As he lay there in that hospital bed, with his prognosis not very good, he had no doubt he would be able to achieve the goals that he’d set for himself, in the next year. Those goals were to be able to complete in the Army 10 Miler and the Marine Corps Marathon. Castro traveled to Washington D.C. to compete
in Sunday’s Army 10-miler, from Fort Bragg, N.C. where he remains on active duty.
At Bragg, he trained for the two races with Major Phil Young, who was his team leader in the Special Forces. He ran by being tethered to Young, by two while shoelaces tied together. Young called out “audibles” as they moved, warning Castro of possible hazards. Both said that most of the guiding is done by the shoelaces.
“He was trained in the Special Forces to improvise, adapt and overcome,” his wife Evelyn Galvis said. “That’s what he’s done, and what he’s going to keep doing.”
Now that he’s completed the Army 10-Miler, Castro is focused on continuing to train for the Marine Corps Marathon which is scheduled for October 29th. In the meantime, he’s already set a new goal for himself. To compete in the Army 10 Miler next year and to make his time even faster than it was this year.
Castro was one of 28 running medical miracles that participated in Sunday’s Race in the “Missing Parts In Action” team. That team is composed of military amputees and their physical therapists. They began competing in the Army 10-Miler as the brainchild of the team captain, US Army Major David Rozelle. Rozelle lost his right foot to an anti-tank mine in Iraq in June 2003. He made world headlines when the Army declared him fit for duty and gave him command of the 3rd ACR headquarters unit. He returned to Iraq, just one year after losing his foot. He was the very first amputee in recent military history to resume command in a battlezone.
For the members of the “Missing Parts In Action” team, this race is an opportunity to celebrate life and their return to health and the military community, but also an opportunity for them to pay tribute to those who haven’t made it yet, or perhaps never will.

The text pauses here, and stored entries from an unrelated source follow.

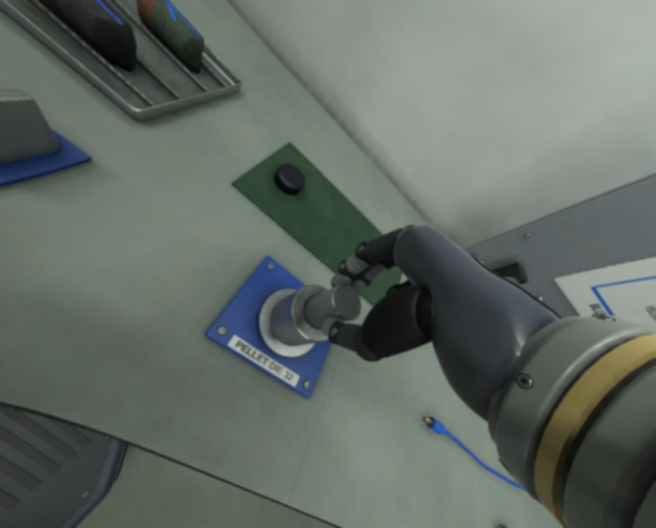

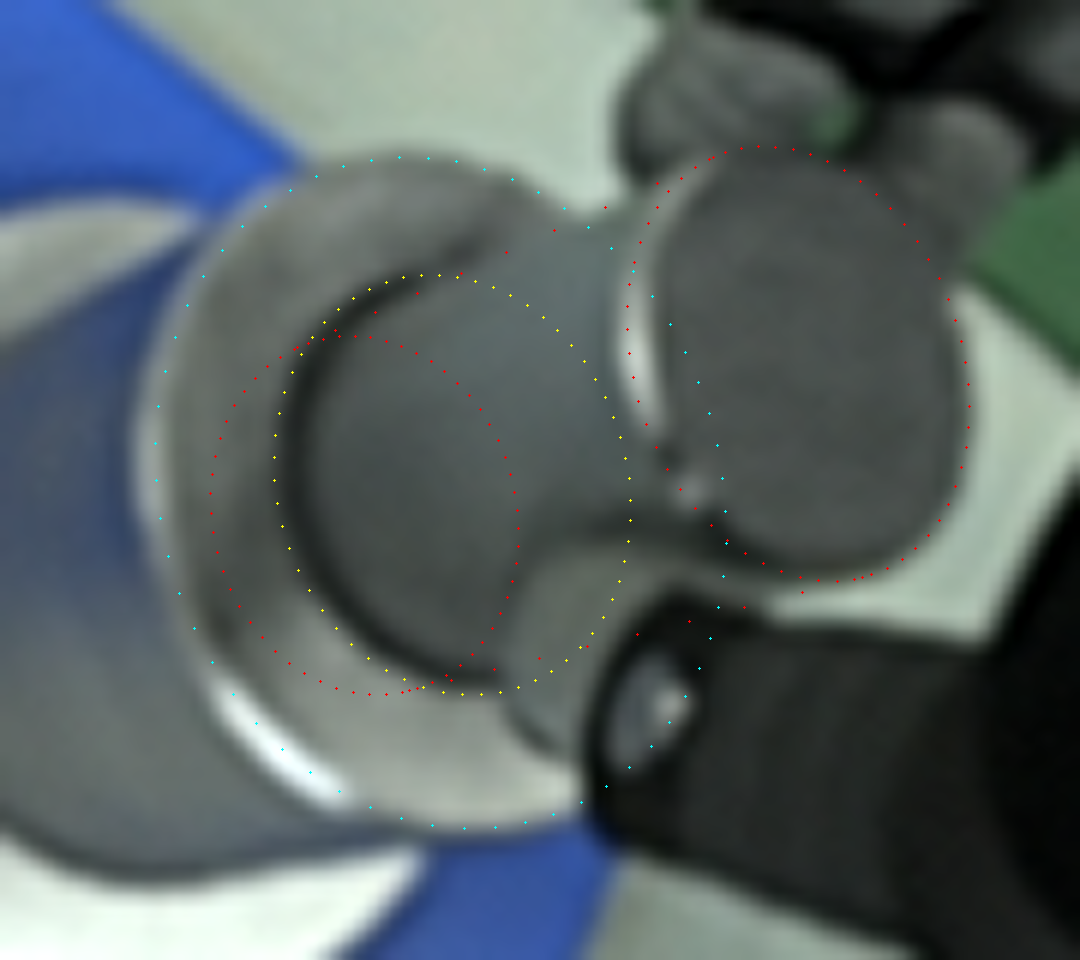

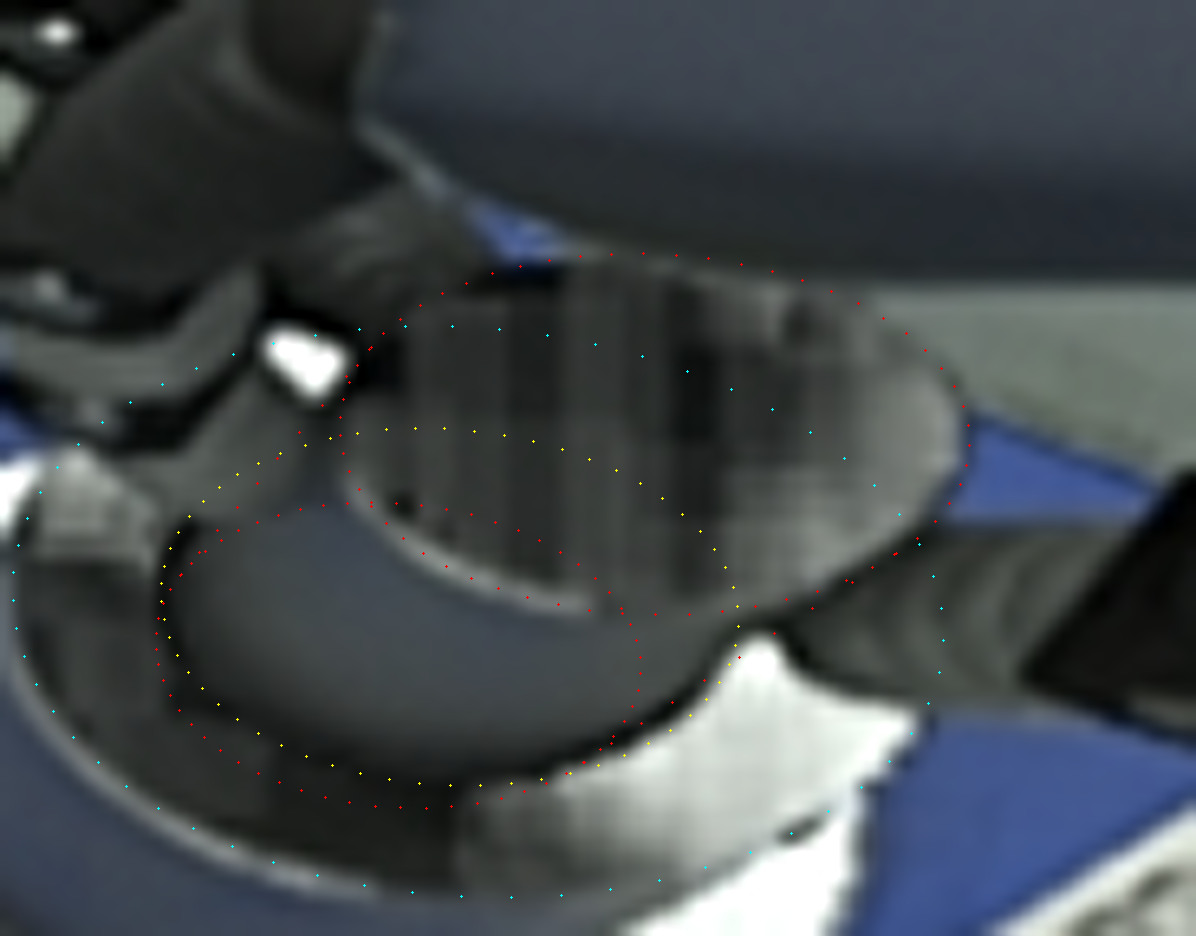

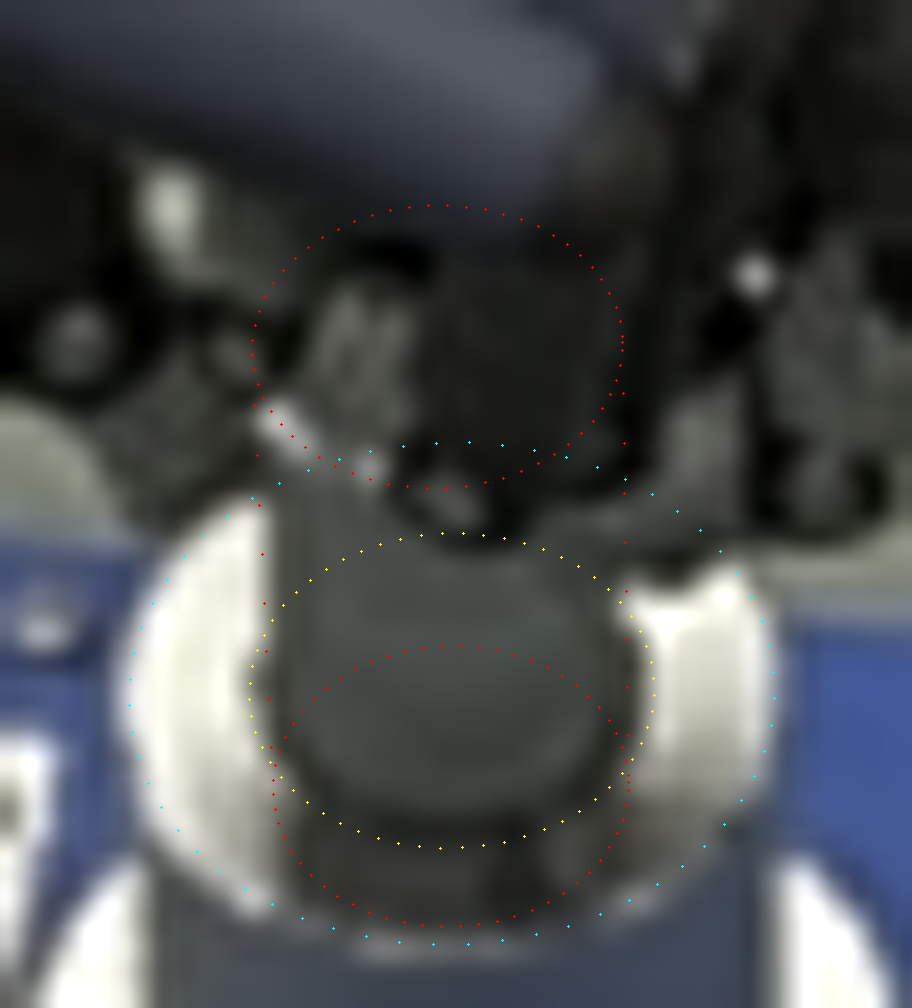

Another team member, Captain Wesley Knight, is an active-duty Army officer who suffered a partial hand amputation. He told reporters on Friday at a press conference that being able to cross the finish line would be a very emotional time for him.
“I’ll be thinking about a lot of people who can’t be there,” he said. “And the ones who won’t ever run a 10-mile race again.”

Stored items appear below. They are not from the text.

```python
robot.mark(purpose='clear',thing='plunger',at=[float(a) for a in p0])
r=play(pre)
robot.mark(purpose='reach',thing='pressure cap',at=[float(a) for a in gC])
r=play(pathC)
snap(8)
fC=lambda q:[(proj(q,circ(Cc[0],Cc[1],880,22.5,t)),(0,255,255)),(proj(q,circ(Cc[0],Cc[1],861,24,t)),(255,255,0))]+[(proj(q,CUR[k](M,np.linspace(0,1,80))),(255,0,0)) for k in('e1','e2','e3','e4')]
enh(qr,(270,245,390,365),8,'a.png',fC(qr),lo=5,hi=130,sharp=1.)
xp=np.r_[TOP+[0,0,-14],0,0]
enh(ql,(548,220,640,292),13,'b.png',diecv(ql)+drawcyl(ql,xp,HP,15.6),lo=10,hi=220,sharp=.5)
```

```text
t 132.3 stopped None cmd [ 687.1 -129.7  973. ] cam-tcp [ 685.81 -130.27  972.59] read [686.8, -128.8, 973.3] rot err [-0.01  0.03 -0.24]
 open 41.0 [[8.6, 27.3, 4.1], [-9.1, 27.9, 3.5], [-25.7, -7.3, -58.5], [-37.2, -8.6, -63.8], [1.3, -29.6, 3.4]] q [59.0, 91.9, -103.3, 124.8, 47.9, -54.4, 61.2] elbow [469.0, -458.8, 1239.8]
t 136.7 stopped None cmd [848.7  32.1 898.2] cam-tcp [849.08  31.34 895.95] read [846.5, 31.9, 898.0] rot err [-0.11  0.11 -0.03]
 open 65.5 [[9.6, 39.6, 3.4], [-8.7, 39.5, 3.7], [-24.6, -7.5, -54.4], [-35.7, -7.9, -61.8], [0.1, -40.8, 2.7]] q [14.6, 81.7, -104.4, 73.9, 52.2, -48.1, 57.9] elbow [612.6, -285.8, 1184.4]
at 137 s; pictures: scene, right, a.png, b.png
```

This team is so inspiring. They’ve all went against the odds to not only get healthy and return to the Army and to doing everyday things in life, but they’ve been able to compete in a race, that many completely healthy men and women, much younger than them, would never be able to accomplish. They did so with grace and style. These men and women are epitome of the American Warrior, they embody what it means to adapt and overcome anything in their way, to achieve the goals that they’ve set for themselves. Each and every one of the members of the “Missing Parts In Action” team embody the true meaning of the term…. Army Strong.
Ivan Castro in September 2006 in Youssifiyah, Iraq, minutes before a mortar round exploded near him and left him blind.
Now Capt Ivan Castro works with the SF.